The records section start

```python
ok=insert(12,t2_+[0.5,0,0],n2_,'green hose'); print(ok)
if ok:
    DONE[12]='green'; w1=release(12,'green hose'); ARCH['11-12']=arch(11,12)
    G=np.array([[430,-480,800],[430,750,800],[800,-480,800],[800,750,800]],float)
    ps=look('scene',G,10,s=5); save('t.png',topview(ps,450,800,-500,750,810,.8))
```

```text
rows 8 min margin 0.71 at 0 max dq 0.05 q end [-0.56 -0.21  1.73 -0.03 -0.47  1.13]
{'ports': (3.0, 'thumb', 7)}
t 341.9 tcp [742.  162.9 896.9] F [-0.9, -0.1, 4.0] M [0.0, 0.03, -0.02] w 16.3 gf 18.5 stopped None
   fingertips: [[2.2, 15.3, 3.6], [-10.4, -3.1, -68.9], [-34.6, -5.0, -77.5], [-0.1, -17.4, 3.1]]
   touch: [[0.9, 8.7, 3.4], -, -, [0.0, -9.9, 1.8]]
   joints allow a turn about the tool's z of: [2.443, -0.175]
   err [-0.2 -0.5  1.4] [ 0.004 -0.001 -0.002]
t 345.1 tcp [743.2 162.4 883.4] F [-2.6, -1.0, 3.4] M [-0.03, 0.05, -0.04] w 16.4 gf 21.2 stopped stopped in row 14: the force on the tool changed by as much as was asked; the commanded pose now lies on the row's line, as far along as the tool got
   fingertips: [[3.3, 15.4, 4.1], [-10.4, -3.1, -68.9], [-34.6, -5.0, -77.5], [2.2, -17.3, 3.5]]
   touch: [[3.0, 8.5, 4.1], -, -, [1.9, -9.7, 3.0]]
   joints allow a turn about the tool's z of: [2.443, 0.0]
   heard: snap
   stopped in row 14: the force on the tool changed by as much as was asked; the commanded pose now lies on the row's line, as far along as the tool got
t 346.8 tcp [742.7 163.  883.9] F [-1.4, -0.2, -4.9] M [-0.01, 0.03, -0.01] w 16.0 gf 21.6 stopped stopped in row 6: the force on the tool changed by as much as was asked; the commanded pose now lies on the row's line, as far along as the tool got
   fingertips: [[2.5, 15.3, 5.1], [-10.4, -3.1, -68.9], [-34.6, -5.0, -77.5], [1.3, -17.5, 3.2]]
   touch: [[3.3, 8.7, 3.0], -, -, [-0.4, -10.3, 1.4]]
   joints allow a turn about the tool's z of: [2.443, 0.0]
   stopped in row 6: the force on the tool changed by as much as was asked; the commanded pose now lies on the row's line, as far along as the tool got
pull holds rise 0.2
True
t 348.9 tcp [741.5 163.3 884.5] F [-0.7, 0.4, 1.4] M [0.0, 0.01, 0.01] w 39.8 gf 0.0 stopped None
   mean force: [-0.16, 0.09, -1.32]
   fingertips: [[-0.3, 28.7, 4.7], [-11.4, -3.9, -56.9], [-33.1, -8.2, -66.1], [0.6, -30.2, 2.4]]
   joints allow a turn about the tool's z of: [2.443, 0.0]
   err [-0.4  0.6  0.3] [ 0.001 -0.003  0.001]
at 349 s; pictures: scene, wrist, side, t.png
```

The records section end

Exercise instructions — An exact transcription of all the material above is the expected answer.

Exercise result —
```python
ok=insert(12,t2_+[0.5,0,0],n2_,'green hose'); print(ok)
if ok:
    DONE[12]='green'; w1=release(12,'green hose'); ARCH['11-12']=arch(11,12)
    G=np.array([[430,-480,800],[430,750,800],[800,-480,800],[800,750,800]],float)
    ps=look('scene',G,10,s=5); save('t.png',topview(ps,450,800,-500,750,810,.8))
```

```text
rows 8 min margin 0.71 at 0 max dq 0.05 q end [-0.56 -0.21  1.73 -0.03 -0.47  1.13]
{'ports': (3.0, 'thumb', 7)}
t 341.9 tcp [742.  162.9 896.9] F [-0.9, -0.1, 4.0] M [0.0, 0.03, -0.02] w 16.3 gf 18.5 stopped None
   fingertips: [[2.2, 15.3, 3.6], [-10.4, -3.1, -68.9], [-34.6, -5.0, -77.5], [-0.1, -17.4, 3.1]]
   touch: [[0.9, 8.7, 3.4], -, -, [0.0, -9.9, 1.8]]
   joints allow a turn about the tool's z of: [2.443, -0.175]
   err [-0.2 -0.5  1.4] [ 0.004 -0.001 -0.002]
t 345.1 tcp [743.2 162.4 883.4] F [-2.6, -1.0, 3.4] M [-0.03, 0.05, -0.04] w 16.4 gf 21.2 stopped stopped in row 14: the force on the tool changed by as much as was asked; the commanded pose now lies on the row's line, as far along as the tool got
   fingertips: [[3.3, 15.4, 4.1], [-10.4, -3.1, -68.9], [-34.6, -5.0, -77.5], [2.2, -17.3, 3.5]]
   touch: [[3.0, 8.5, 4.1], -, -, [1.9, -9.7, 3.0]]
   joints allow a turn about the tool's z of: [2.443, 0.0]
   heard: snap
   stopped in row 14: the force on the tool changed by as much as was asked; the commanded pose now lies on the row's line, as far along as the tool got
t 346.8 tcp [742.7 163.  883.9] F [-1.4, -0.2, -4.9] M [-0.01, 0.03, -0.01] w 16.0 gf 21.6 stopped stopped in row 6: the force on the tool changed by as much as was asked; the commanded pose now lies on the row's line, as far along as the tool got
   fingertips: [[2.5, 15.3, 5.1], [-10.4, -3.1, -68.9], [-34.6, -5.0, -77.5], [1.3, -17.5, 3.2]]
   touch: [[3.3, 8.7, 3.0], -, -, [-0.4, -10.3, 1.4]]
   joints allow a turn about the tool's z of: [2.443, 0.0]
   stopped in row 6: the force on the tool changed by as much as was asked; the commanded pose now lies on the row's line, as far along as the tool got
pull holds rise 0.2
True
t 348.9 tcp [741.5 163.3 884.5] F [-0.7, 0.4, 1.4] M [0.0, 0.01, 0.01] w 39.8 gf 0.0 stopped None
   mean force: [-0.16, 0.09, -1.32]
   fingertips: [[-0.3, 28.7, 4.7], [-11.4, -3.9, -56.9], [-33.1, -8.2, -66.1], [0.6, -30.2, 2.4]]
   joints allow a turn about the tool's z of: [2.443, 0.0]
   err [-0.4  0.6  0.3] [ 0.001 -0.003  0.001]
at 349 s; pictures: scene, wrist, side, t.png
```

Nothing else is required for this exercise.